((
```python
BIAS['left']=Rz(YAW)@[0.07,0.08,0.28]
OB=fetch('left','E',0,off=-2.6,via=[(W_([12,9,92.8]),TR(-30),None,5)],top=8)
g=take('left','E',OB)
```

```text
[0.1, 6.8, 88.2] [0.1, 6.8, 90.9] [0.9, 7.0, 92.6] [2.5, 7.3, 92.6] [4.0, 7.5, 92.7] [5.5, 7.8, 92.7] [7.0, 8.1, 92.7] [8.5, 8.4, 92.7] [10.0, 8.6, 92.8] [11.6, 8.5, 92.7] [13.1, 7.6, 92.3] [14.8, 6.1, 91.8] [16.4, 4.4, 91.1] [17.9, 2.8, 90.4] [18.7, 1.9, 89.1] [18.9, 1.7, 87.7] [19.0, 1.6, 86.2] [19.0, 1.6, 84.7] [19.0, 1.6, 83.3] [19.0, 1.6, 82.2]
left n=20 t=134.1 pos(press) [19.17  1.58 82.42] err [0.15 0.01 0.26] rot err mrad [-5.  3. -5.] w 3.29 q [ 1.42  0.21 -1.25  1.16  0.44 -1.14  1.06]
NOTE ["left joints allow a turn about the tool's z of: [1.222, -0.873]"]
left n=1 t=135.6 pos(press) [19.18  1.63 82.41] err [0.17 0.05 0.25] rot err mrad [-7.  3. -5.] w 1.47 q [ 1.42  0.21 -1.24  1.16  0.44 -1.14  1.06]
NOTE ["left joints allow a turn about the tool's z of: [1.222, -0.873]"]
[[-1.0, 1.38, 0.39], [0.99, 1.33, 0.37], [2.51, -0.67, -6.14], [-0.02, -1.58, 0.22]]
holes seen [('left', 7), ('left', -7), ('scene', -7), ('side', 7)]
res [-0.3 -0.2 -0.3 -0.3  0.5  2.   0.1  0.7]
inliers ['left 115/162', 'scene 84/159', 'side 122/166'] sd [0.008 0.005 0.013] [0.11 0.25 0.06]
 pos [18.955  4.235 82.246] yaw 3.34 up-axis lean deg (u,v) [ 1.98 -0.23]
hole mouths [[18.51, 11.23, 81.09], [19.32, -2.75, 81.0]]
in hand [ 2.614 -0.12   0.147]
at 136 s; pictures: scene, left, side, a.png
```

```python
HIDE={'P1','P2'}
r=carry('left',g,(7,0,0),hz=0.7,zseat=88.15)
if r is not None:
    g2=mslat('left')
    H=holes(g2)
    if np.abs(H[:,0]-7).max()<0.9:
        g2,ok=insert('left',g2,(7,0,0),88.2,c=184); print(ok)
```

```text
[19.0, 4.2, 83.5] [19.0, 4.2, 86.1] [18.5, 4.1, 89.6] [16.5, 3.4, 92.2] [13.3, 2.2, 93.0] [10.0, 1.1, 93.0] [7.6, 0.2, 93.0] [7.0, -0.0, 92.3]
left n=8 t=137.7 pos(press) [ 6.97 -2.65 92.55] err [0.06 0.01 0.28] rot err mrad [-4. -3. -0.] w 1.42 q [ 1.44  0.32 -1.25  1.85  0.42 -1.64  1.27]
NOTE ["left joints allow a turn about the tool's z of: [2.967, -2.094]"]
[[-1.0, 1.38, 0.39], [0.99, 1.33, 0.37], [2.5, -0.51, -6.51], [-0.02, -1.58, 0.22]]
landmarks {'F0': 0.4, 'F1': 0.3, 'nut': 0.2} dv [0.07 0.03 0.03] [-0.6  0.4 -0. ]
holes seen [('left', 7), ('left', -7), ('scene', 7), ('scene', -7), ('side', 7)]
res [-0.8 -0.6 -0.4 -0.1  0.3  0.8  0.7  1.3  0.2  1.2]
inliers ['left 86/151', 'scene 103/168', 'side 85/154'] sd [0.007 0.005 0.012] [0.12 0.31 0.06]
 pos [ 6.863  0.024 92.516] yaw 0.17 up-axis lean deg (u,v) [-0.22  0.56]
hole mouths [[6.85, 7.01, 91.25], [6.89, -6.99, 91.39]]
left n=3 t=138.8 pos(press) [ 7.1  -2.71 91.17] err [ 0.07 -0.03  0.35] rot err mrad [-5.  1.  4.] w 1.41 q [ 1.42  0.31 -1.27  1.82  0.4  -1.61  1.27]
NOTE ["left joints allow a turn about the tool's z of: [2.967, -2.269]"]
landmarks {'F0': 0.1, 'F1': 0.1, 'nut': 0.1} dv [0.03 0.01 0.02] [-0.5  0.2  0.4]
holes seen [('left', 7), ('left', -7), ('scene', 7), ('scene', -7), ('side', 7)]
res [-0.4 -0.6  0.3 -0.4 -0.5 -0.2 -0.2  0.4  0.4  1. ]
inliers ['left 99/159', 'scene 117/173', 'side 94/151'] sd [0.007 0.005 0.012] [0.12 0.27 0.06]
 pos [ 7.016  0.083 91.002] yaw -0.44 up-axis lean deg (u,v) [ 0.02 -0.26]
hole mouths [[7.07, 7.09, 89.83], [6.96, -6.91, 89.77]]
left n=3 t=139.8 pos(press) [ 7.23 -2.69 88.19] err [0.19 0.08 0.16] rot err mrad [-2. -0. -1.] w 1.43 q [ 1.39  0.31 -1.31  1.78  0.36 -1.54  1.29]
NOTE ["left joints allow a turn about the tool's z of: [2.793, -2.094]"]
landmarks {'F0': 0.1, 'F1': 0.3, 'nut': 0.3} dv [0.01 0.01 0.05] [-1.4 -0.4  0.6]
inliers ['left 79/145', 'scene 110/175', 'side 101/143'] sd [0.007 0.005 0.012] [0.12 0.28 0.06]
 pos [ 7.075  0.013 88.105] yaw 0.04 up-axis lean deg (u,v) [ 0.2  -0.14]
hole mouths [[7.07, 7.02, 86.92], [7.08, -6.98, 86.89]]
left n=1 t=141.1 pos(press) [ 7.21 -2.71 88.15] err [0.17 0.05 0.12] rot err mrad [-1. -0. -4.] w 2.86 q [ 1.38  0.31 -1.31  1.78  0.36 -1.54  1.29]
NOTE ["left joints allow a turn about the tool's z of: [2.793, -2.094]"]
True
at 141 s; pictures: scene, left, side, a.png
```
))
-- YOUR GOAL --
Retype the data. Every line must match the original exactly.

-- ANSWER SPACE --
```python
BIAS['left']=Rz(YAW)@[0.07,0.08,0.28]
OB=fetch('left','E',0,off=-2.6,via=[(W_([12,9,92.8]),TR(-30),None,5)],top=8)
g=take('left','E',OB)
```

```text
[0.1, 6.8, 88.2] [0.1, 6.8, 90.9] [0.9, 7.0, 92.6] [2.5, 7.3, 92.6] [4.0, 7.5, 92.7] [5.5, 7.8, 92.7] [7.0, 8.1, 92.7] [8.5, 8.4, 92.7] [10.0, 8.6, 92.8] [11.6, 8.5, 92.7] [13.1, 7.6, 92.3] [14.8, 6.1, 91.8] [16.4, 4.4, 91.1] [17.9, 2.8, 90.4] [18.7, 1.9, 89.1] [18.9, 1.7, 87.7] [19.0, 1.6, 86.2] [19.0, 1.6, 84.7] [19.0, 1.6, 83.3] [19.0, 1.6, 82.2]
left n=20 t=134.1 pos(press) [19.17  1.58 82.42] err [0.15 0.01 0.26] rot err mrad [-5.  3. -5.] w 3.29 q [ 1.42  0.21 -1.25  1.16  0.44 -1.14  1.06]
NOTE ["left joints allow a turn about the tool's z of: [1.222, -0.873]"]
left n=1 t=135.6 pos(press) [19.18  1.63 82.41] err [0.17 0.05 0.25] rot err mrad [-7.  3. -5.] w 1.47 q [ 1.42  0.21 -1.24  1.16  0.44 -1.14  1.06]
NOTE ["left joints allow a turn about the tool's z of: [1.222, -0.873]"]
[[-1.0, 1.38, 0.39], [0.99, 1.33, 0.37], [2.51, -0.67, -6.14], [-0.02, -1.58, 0.22]]
holes seen [('left', 7), ('left', -7), ('scene', -7), ('side', 7)]
res [-0.3 -0.2 -0.3 -0.3  0.5  2.   0.1  0.7]
inliers ['left 115/162', 'scene 84/159', 'side 122/166'] sd [0.008 0.005 0.013] [0.11 0.25 0.06]
 pos [18.955  4.235 82.246] yaw 3.34 up-axis lean deg (u,v) [ 1.98 -0.23]
hole mouths [[18.51, 11.23, 81.09], [19.32, -2.75, 81.0]]
in hand [ 2.614 -0.12   0.147]
at 136 s; pictures: scene, left, side, a.png
```

```python
HIDE={'P1','P2'}
r=carry('left',g,(7,0,0),hz=0.7,zseat=88.15)
if r is not None:
    g2=mslat('left')
    H=holes(g2)
    if np.abs(H[:,0]-7).max()<0.9:
        g2,ok=insert('left',g2,(7,0,0),88.2,c=184); print(ok)
```

```text
[19.0, 4.2, 83.5] [19.0, 4.2, 86.1] [18.5, 4.1, 89.6] [16.5, 3.4, 92.2] [13.3, 2.2, 93.0] [10.0, 1.1, 93.0] [7.6, 0.2, 93.0] [7.0, -0.0, 92.3]
left n=8 t=137.7 pos(press) [ 6.97 -2.65 92.55] err [0.06 0.01 0.28] rot err mrad [-4. -3. -0.] w 1.42 q [ 1.44  0.32 -1.25  1.85  0.42 -1.64  1.27]
NOTE ["left joints allow a turn about the tool's z of: [2.967, -2.094]"]
[[-1.0, 1.38, 0.39], [0.99, 1.33, 0.37], [2.5, -0.51, -6.51], [-0.02, -1.58, 0.22]]
landmarks {'F0': 0.4, 'F1': 0.3, 'nut': 0.2} dv [0.07 0.03 0.03] [-0.6  0.4 -0. ]
holes seen [('left', 7), ('left', -7), ('scene', 7), ('scene', -7), ('side', 7)]
res [-0.8 -0.6 -0.4 -0.1  0.3  0.8  0.7  1.3  0.2  1.2]
inliers ['left 86/151', 'scene 103/168', 'side 85/154'] sd [0.007 0.005 0.012] [0.12 0.31 0.06]
 pos [ 6.863  0.024 92.516] yaw 0.17 up-axis lean deg (u,v) [-0.22  0.56]
hole mouths [[6.85, 7.01, 91.25], [6.89, -6.99, 91.39]]
left n=3 t=138.8 pos(press) [ 7.1  -2.71 91.17] err [ 0.07 -0.03  0.35] rot err mrad [-5.  1.  4.] w 1.41 q [ 1.42  0.31 -1.27  1.82  0.4  -1.61  1.27]
NOTE ["left joints allow a turn about the tool's z of: [2.967, -2.269]"]
landmarks {'F0': 0.1, 'F1': 0.1, 'nut': 0.1} dv [0.03 0.01 0.02] [-0.5  0.2  0.4]
holes seen [('left', 7), ('left', -7), ('scene', 7), ('scene', -7), ('side', 7)]
res [-0.4 -0.6  0.3 -0.4 -0.5 -0.2 -0.2  0.4  0.4  1. ]
inliers ['left 99/159', 'scene 117/173', 'side 94/151'] sd [0.007 0.005 0.012] [0.12 0.27 0.06]
 pos [ 7.016  0.083 91.002] yaw -0.44 up-axis lean deg (u,v) [ 0.02 -0.26]
hole mouths [[7.07, 7.09, 89.83], [6.96, -6.91, 89.77]]
left n=3 t=139.8 pos(press) [ 7.23 -2.69 88.19] err [0.19 0.08 0.16] rot err mrad [-2. -0. -1.] w 1.43 q [ 1.39  0.31 -1.31  1.78  0.36 -1.54  1.29]
NOTE ["left joints allow a turn about the tool's z of: [2.793, -2.094]"]
landmarks {'F0': 0.1, 'F1': 0.3, 'nut': 0.3} dv [0.01 0.01 0.05] [-1.4 -0.4  0.6]
inliers ['left 79/145', 'scene 110/175', 'side 101/143'] sd [0.007 0.005 0.012] [0.12 0.28 0.06]
 pos [ 7.075  0.013 88.105] yaw 0.04 up-axis lean deg (u,v) [ 0.2  -0.14]
hole mouths [[7.07, 7.02, 86.92], [7.08, -6.98, 86.89]]
left n=1 t=141.1 pos(press) [ 7.21 -2.71 88.15] err [0.17 0.05 0.12] rot err mrad [-1. -0. -4.] w 2.86 q [ 1.38  0.31 -1.31  1.78  0.36 -1.54  1.29]
NOTE ["left joints allow a turn about the tool's z of: [2.793, -2.094]"]
True
at 141 s; pictures: scene, left, side, a.png
```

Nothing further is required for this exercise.